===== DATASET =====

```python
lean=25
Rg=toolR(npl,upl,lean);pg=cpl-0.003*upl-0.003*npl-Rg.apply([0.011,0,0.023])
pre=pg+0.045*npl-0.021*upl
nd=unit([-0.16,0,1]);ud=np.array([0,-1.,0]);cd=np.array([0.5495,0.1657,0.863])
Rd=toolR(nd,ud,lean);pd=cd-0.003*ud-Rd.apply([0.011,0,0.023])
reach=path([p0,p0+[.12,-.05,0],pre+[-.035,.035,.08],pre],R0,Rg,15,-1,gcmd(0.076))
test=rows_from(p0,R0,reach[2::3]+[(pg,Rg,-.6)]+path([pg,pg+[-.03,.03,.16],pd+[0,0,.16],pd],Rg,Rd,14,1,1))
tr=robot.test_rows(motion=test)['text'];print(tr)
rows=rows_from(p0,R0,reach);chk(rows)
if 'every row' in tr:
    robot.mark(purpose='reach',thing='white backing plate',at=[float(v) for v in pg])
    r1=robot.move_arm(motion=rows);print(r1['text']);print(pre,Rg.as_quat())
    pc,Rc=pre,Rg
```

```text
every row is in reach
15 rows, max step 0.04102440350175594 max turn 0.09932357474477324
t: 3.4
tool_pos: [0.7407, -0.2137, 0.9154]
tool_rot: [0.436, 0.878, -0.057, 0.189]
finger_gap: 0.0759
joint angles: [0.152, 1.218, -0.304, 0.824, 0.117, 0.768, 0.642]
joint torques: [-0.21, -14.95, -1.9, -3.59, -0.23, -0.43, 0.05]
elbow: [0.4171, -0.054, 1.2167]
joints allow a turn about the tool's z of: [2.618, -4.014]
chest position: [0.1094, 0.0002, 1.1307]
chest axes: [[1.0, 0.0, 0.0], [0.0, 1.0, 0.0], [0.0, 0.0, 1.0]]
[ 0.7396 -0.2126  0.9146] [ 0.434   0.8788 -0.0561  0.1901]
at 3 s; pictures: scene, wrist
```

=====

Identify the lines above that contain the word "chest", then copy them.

chest position: [0.1094, 0.0002, 1.1307]
chest axes: [[1.0, 0.0, 0.0], [0.0, 1.0, 0.0], [0.0, 0.0, 1.0]]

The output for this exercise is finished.